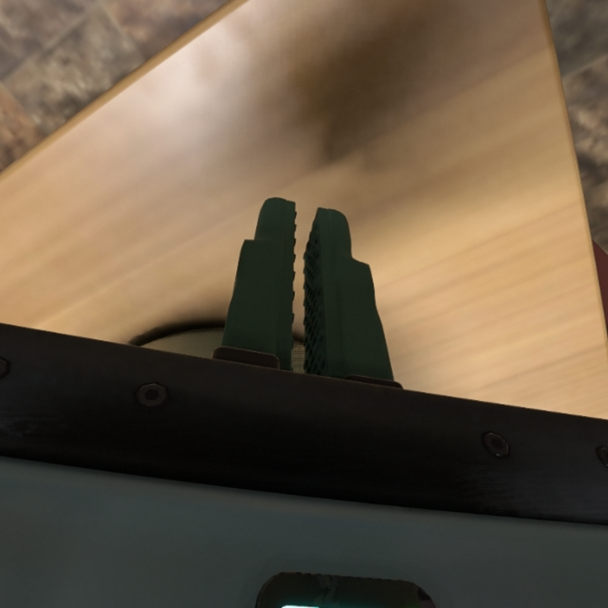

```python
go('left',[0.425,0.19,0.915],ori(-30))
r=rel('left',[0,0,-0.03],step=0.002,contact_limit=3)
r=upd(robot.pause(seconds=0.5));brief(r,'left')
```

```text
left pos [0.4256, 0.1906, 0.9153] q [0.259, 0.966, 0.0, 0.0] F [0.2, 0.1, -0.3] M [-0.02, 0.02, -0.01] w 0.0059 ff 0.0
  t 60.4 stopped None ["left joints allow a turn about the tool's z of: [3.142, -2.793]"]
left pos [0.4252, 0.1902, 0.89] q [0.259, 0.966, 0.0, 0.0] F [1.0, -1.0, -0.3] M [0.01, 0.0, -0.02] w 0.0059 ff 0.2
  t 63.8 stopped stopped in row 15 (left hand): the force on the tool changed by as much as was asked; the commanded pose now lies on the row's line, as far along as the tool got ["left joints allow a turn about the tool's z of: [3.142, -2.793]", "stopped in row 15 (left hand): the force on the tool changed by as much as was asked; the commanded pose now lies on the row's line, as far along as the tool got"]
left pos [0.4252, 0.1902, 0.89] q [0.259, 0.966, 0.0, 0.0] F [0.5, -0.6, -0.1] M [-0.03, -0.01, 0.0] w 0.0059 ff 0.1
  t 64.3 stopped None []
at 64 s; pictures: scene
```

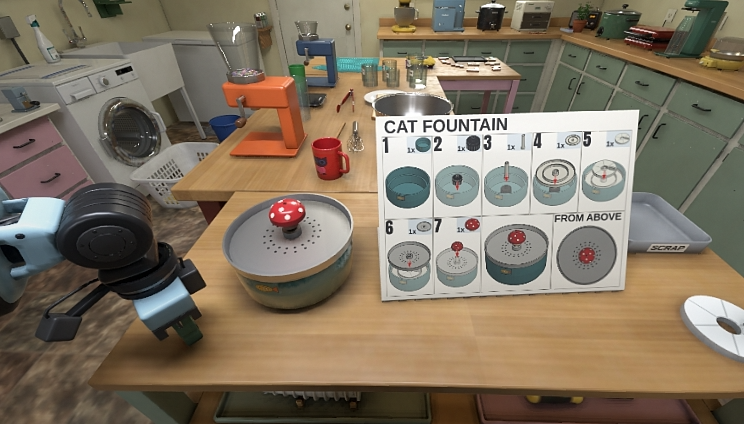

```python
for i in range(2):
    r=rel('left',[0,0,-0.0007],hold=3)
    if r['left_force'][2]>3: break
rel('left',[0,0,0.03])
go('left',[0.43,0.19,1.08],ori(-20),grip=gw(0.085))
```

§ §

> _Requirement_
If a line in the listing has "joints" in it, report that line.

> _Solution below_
  t 60.4 stopped None ["left joints allow a turn about the tool's z of: [3.142, -2.793]"]
  t 63.8 stopped stopped in row 15 (left hand): the force on the tool changed by as much as was asked; the commanded pose now lies on the row's line, as far along as the tool got ["left joints allow a turn about the tool's z of: [3.142, -2.793]", "stopped in row 15 (left hand): the force on the tool changed by as much as was asked; the commanded pose now lies on the row's line, as far along as the tool got"]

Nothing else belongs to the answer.